4. I have the BEST friends! They never fail me and keep me going!
5.My Senior year went out with a bang!
6. This weekend!
This is what I do when I'm down, I think of things that make me happy or excite me! So, try it on your next bad day!
Tomorrow's a new day let's paint the town pink, shall we?
Xoxoxo,
The girl in a Polo and pearls

Monday, May 21, 2012

That's what makes you beautiful!

My hair doesn't always fall perfectly in place ( or ever), my awkward moments can't be tallied, and my embarrasing falls keep me laughing.


    I'm far from perfect.  
    As always this story was inspired by something that happened in my life.. so  I'll start with that. It's actaully two stories, one which happened Easter Sunday and the other took place yesterday. It was Easter Sunday everyone was dressed to a tee in their pastels and seersucker quietly waiting in their pew to hear the children's choir sing. I help direct the childern's choir so I got to lead them on satge. ( Little did I know I was the one who would look like a five year old) Anyway, I was strutting it up to the alter in my new one shoulder Lilly dress and seemed to have forgotten to take note of the HUGE fern an inch away from my right foot. I dropped to the floor along with my dignity. It wasn't one of those things where you could say, " Oh, no one saw it!" It was very obvious everyone did. But, about two minutues after that I couldn't stop grinning while leading the kids in Lord I Lift Your Name on High.
If you know me, you know this is just every day life for me and
 I've learned life gets a lot easier when you learn to laugh at yourself!
    The other story. Yesterday we had our baccalaureate service for graduation. I had spent hours going into store after store, dressing room after dressing room in search for the perfect white dress! I finally found it and couldn't wait to wear it! 4:30 the day of the event rolls around so I began to get ready. Within the first five minutues of wearing it I spilt makeup all down the front of it. Freaking out, I got my mom to wash it three times, bleach it and everything and there still was the tan stain that screamed "haha" at me! Needless to say, I was driving all around town 30 minutues before I was supposed to be there looking for a new dress. Thank you Mr. Belk.. I found one! I had a great time and we heard a great message!
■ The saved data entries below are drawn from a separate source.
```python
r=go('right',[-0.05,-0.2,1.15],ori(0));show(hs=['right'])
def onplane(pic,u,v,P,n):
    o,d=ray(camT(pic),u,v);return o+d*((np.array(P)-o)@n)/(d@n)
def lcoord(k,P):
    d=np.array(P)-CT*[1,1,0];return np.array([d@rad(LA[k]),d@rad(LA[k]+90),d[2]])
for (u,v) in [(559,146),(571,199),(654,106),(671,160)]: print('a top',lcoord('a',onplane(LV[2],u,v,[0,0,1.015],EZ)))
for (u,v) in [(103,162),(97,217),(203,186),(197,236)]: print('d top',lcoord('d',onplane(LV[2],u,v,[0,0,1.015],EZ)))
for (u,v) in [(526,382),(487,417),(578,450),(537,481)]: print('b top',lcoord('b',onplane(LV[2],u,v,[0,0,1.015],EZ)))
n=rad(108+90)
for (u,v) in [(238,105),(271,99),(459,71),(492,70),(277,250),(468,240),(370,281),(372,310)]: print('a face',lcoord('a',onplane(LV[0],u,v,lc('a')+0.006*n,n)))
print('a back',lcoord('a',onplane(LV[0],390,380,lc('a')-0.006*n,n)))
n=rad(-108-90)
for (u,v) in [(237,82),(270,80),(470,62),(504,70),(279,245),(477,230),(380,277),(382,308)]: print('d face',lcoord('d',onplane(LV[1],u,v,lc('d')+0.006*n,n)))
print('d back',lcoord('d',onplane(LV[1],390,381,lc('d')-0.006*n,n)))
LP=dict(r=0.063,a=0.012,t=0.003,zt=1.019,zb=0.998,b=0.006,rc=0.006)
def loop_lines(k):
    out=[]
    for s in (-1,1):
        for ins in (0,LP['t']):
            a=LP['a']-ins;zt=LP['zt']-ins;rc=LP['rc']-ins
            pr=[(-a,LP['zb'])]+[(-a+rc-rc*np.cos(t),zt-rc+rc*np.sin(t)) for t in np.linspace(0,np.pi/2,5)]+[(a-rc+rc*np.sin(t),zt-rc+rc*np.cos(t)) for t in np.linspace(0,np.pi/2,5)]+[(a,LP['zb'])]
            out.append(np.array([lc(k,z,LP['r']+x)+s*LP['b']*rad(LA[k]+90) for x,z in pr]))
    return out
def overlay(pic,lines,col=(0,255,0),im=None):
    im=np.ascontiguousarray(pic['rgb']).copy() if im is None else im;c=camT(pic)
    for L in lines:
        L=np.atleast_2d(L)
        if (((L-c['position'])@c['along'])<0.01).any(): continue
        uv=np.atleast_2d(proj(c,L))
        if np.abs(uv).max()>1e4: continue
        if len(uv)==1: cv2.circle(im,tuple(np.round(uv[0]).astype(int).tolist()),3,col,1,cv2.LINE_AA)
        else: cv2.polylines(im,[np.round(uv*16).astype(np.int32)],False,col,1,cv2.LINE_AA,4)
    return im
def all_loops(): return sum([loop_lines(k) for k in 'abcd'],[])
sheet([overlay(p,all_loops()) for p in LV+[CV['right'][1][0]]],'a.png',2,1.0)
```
We actually ended up laughing about it over dinner that night!
   In saying all this NONE of us are perfect. Only our creator who has NEVER sinned but suffered as if he did can be labeled perfect. Perfection may be put on a pedal stool in our society and make us feel like we're only worthy if we have the perfect hair, body, career, car and name. But, I have great news today, God doesn't require you to be perfect..he doesn't even want you to be perfect! He already thinks you're great enough to send his Son to die on a cross for you!! Do you think just because you have the perfect house someone of this world would do that for you? Never. God made you just the way you are for a special reason. Maybe you have a condition that requires you to go to the hospital and recieve treatments on a weekly basis. Where else better to witness that a room full of sick people? God knew that he could use you through that.
  To finish my story of "that girl who tripped on Easter Sunday" I was in the lobby after church waiting for my parents when a visitor apporached me. She was a frail little lady and she said to me, "you're the girl you tripped, right?" With the biggest smile and laugh, I repilied " Yes ma'am you've got the right girl!" Just like that you would have thought we had known each other for years and we began to talk about my favorite subject.. Jesus! She told me she thought she was saved but she wasn't sure so after I talked with her for a while and we were both in tears my pastor took over. The next Wednesday my mom informed me she went up and asked the Lord into her heart. So, my fall, my imperfection made a difference for someone. Had I never fallen she may not have spoken to me, heard about Christ or gotten saved. If anything, be thankful for your imperfections!
"Perfection is my enemy. On my own I'm so clumsy but on your shoudlers I can see I'm free to be me. " - Francesca Battistelli
May your imperfections forever be in your and God's favor!
xoxoxo,
The girl in a polo and pearls

Saturday, May 19, 2012

Who I am hates who I've been

This week. I created a monster. No it wasn't big, green and scary. You can't find it under your bed. Rather, it is blonde, has blue eyes and is on the other side of the computer screen.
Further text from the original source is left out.